On Fri, 9 Jan 2004, Mike Waychison wrote:



Jim Carter wrote:


No, I meant that when the sys_stat method fills in the mode field of
the returning stat structure, it would be reported as 555 for a busy
filesystem, or 755 if it looks idle and dismountable. The mode field as
seen by the VFS layer can stay at 755. This would be when statting
autofs's directory inode, not whatever is mounted on it.





This hijacking of the st_mode is just that, hijacking.

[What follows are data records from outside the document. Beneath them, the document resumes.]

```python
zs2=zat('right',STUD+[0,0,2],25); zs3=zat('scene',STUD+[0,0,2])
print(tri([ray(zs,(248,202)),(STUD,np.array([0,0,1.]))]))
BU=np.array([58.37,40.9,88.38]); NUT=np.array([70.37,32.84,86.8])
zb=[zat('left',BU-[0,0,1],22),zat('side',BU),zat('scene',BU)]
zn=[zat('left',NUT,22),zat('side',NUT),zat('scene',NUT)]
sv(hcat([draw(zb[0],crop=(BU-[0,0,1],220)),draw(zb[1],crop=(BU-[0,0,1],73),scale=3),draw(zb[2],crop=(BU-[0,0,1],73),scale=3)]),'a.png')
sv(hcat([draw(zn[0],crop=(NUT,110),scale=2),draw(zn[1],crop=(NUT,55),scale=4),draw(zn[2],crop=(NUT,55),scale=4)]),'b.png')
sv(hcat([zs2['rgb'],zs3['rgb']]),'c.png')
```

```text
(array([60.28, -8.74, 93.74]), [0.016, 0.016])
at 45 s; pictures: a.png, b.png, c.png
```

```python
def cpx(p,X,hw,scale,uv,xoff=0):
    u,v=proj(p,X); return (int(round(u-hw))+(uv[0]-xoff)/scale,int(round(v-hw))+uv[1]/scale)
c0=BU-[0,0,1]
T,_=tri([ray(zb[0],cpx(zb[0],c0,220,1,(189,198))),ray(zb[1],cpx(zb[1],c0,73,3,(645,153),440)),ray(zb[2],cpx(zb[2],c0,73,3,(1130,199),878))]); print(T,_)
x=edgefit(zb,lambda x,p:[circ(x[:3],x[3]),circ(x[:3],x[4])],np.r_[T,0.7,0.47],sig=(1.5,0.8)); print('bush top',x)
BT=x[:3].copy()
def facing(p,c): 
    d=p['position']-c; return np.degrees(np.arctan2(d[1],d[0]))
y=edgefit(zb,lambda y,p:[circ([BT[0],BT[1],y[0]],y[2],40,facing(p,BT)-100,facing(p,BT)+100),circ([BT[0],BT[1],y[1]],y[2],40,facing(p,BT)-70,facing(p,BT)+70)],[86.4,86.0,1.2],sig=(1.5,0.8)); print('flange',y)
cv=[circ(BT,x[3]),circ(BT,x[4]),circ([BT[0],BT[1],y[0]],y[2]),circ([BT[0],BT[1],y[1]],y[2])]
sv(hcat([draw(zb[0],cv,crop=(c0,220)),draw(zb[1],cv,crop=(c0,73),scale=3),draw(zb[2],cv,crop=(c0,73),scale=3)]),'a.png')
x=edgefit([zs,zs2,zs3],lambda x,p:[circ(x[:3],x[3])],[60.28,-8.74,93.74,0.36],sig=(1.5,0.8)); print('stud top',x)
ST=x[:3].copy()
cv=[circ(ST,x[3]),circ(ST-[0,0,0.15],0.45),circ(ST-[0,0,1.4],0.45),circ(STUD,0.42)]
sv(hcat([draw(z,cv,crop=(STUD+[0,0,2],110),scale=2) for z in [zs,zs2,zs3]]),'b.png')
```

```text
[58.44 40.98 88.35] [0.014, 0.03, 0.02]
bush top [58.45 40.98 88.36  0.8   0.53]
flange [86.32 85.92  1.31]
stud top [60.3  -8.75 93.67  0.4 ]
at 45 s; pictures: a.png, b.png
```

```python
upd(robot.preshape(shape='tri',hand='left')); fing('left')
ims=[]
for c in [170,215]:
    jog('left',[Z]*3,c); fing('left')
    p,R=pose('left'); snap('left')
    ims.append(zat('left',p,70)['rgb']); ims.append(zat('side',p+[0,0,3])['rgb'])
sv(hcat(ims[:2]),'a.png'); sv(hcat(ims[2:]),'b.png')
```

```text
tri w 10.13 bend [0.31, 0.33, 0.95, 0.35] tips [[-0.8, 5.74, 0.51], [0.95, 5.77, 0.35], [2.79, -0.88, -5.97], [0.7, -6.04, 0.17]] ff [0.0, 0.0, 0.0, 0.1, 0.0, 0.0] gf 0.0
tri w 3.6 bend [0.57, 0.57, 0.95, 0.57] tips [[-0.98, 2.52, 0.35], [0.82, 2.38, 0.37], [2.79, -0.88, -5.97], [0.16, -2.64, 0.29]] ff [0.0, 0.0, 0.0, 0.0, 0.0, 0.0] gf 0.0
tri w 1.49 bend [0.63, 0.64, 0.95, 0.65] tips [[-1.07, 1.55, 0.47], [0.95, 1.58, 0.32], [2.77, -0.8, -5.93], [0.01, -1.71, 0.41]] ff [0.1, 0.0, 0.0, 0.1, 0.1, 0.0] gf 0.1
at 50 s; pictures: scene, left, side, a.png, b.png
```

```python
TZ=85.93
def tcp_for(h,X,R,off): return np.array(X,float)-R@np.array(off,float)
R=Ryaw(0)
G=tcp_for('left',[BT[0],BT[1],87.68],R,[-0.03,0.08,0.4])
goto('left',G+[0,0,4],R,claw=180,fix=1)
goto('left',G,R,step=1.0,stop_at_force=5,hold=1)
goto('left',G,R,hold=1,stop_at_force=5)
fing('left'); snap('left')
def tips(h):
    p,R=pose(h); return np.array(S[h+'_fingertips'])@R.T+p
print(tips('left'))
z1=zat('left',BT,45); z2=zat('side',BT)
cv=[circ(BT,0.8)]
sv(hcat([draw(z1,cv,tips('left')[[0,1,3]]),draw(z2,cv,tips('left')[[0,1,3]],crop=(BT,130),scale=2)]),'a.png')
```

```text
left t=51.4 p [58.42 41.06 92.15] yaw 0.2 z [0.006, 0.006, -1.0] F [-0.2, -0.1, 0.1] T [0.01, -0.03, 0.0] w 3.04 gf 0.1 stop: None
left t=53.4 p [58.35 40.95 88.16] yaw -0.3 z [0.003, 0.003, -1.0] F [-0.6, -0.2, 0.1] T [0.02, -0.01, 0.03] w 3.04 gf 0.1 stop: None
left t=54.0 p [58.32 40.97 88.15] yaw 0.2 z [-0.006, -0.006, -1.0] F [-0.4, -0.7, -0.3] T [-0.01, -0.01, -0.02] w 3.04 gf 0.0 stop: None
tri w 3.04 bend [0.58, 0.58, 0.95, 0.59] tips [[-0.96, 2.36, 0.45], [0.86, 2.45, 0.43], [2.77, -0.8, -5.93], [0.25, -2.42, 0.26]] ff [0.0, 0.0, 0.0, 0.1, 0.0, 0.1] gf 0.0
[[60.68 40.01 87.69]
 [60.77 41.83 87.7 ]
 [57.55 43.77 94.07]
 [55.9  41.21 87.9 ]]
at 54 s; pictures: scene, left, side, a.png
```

You'd be
changing the mode of the directory on the NFS filesystem.. This
wouldn't work well in the VFS when it tries to check permissions, but it
also wouldn't work for more than one NFS client accessing the same
filehandle.



There are 2 inodes here: the mount point (owned by autofs) and what's mounted on it. We mustn't monkey with the mountee's data, of course. I'm talking about statting the mount point itself. You can't do that by name, but in a prior discussion we were talking about opening the mount point before the mount, and later doing fstat on the file descriptor. HPA mentioned providing a readlink method and doing lstat on the mount point by name, which would intercept the path walk before the mountee was noticed.

So the caller gets the mode of the mount point, which autofs can create or
interpret any way it wants, rather than the mountee's data.



Ok. Then the kernel would need to periodically make these checks.. It could work, but I see it as yet another communication kludge.

I would really like it if, when autofs decided to forcibly unmount, it
could kill the using processes, as in "fuser -k -m /net/host/mountpoint".
Actually this is a general issue for unmount(8), not specific to autofs.
But one wonders whether fuser is going to run wild...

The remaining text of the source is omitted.